Mustafa Hijri, the longtime leader of the KDPI, stated that his party “will continue to fight for the unity and protection of the common destiny of the Kurdish society until free and democratic elections are held.” Abdulllah Mohtadi, the secretary-general of the Komala Party of Iranian Kurdistan claimed that “the breaths of the Islamic Republic regime are running out.” He then called upon Kurdish soldiers who served in the Iranian army to “not betray the land of your forefathers, do not turn your back on your deprived and oppressed people. Stand on the right side of history and keep yourselves and your families proud and safe.” 

As of this writing, it remains unclear to what extent the Iranian Kurds might become an important factor in the U.S.-Israeli war against Iran.
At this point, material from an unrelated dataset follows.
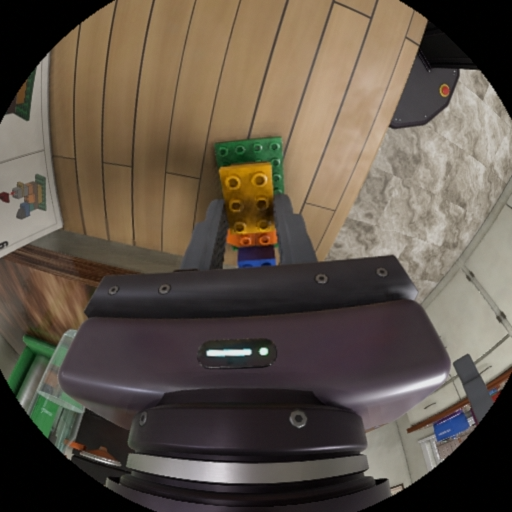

Indeed, Reza Pahlavi, the son of the late Shah, criticized the Iranian Kurdish alliance, accusing the Kurds of separatism and even threatening military action against them if the Islamic Republic fell. Israeli Prime Minister Benyamin Netanyahu’s claim that the Iranian Kurds are going to come out of the woodwork, that they’re going to rise up,” remained problematic, especially as it came from the leader of the Jewish state. 

In addition, one wondered how Turkey might view the empowerment of the Iranian Kurds on its eastern border. On the other hand, the collapse of Iran opened up enormous opportunities for Turkey in a Middle East and Central Asia bereft of its traditional Iranian rival. 

Michael M. Gunter is a professor of political science at Tennessee Tech University and the author of the Historical Dictionary of the Kurds, 3rd ed. (Lanham, MD: Rowman & Littlefield, 2018.